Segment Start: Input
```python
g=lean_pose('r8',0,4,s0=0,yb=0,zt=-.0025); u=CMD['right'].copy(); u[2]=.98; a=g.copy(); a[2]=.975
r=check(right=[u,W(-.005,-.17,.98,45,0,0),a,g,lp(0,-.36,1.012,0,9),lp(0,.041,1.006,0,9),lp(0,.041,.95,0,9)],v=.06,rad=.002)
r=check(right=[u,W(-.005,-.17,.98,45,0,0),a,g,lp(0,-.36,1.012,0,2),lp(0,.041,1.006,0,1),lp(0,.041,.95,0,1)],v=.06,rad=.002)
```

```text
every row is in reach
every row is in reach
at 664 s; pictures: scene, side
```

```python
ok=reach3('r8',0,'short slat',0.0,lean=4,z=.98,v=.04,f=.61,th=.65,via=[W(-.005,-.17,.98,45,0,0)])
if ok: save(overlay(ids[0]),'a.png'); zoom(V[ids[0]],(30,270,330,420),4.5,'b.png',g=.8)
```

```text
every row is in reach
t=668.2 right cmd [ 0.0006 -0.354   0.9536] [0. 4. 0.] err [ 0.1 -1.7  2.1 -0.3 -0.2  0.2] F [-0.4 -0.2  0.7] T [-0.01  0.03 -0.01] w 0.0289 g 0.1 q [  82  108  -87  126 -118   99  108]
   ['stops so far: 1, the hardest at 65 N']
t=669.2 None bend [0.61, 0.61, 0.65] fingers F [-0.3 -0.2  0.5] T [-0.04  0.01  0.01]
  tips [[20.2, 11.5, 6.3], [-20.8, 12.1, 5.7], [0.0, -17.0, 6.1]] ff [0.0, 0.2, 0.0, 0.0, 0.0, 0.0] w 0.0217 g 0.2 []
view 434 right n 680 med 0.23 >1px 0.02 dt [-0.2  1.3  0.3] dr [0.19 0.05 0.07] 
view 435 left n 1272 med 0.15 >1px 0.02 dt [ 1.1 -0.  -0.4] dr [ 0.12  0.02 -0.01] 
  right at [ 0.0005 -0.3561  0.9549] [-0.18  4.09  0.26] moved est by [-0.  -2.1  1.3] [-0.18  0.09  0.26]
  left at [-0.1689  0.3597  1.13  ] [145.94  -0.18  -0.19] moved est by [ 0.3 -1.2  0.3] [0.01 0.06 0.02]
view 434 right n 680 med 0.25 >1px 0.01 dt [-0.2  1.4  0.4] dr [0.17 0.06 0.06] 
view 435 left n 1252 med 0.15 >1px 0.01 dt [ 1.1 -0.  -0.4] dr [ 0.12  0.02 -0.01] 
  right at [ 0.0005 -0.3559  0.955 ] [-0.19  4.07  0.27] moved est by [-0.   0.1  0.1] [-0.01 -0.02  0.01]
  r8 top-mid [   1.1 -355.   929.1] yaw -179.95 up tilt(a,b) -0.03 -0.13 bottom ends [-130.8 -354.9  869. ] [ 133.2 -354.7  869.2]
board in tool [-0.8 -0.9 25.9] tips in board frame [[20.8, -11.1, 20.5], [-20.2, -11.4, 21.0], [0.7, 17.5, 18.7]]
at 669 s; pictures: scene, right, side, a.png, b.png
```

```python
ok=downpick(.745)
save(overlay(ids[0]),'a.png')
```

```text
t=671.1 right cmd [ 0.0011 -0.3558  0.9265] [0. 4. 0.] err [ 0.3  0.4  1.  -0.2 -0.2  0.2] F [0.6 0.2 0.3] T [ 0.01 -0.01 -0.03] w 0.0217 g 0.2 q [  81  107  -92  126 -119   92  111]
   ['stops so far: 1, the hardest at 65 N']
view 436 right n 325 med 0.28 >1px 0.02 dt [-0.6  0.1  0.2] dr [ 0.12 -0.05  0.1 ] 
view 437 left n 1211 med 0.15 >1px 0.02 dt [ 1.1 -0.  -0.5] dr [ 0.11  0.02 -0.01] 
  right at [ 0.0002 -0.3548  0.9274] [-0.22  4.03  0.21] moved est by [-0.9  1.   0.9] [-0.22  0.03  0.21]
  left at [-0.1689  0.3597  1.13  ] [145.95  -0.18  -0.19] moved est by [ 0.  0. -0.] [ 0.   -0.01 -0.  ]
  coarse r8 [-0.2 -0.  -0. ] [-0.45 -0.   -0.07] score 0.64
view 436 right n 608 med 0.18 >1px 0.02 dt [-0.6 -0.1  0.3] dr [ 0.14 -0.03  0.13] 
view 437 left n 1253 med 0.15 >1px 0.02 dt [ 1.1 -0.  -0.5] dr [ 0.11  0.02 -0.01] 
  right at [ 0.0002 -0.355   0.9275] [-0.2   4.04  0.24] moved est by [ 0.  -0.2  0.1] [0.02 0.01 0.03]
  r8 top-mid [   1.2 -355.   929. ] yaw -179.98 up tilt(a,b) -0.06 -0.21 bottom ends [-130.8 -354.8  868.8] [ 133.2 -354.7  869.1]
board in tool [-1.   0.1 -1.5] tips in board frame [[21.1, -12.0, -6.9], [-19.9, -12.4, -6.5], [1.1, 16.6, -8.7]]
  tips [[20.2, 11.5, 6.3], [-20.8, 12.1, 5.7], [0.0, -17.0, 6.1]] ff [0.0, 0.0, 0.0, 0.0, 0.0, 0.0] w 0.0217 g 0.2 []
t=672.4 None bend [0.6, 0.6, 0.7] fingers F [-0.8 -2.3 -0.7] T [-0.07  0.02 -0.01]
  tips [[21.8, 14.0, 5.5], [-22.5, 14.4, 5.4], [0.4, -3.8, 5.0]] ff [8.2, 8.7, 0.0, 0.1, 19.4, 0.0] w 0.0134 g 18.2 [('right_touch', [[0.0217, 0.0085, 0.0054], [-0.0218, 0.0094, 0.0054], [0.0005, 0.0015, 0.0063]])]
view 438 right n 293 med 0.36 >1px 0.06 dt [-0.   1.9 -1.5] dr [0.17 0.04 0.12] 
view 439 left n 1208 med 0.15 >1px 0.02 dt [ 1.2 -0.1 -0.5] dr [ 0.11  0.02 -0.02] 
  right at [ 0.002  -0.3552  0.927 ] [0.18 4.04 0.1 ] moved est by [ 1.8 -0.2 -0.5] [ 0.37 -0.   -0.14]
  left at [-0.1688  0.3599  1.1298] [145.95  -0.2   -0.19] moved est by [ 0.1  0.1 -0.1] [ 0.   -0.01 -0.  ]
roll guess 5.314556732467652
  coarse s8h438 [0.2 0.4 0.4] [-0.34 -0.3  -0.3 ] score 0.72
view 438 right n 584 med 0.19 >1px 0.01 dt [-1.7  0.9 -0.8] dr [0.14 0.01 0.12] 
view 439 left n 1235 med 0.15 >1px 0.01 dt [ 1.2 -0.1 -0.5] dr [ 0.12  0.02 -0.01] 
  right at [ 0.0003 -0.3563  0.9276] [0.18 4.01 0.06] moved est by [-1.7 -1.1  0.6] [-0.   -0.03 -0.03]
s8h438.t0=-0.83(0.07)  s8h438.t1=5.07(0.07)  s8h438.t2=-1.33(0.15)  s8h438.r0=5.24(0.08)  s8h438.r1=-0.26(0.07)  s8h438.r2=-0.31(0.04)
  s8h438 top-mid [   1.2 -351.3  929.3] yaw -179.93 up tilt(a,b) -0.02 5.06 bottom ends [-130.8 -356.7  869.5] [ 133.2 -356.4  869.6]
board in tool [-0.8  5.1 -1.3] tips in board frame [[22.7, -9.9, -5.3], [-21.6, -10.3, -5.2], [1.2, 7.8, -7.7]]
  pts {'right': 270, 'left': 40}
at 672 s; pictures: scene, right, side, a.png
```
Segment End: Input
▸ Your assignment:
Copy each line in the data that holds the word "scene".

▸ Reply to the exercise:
at 664 s; pictures: scene, side
at 669 s; pictures: scene, right, side, a.png, b.png
at 672 s; pictures: scene, right, side, a.png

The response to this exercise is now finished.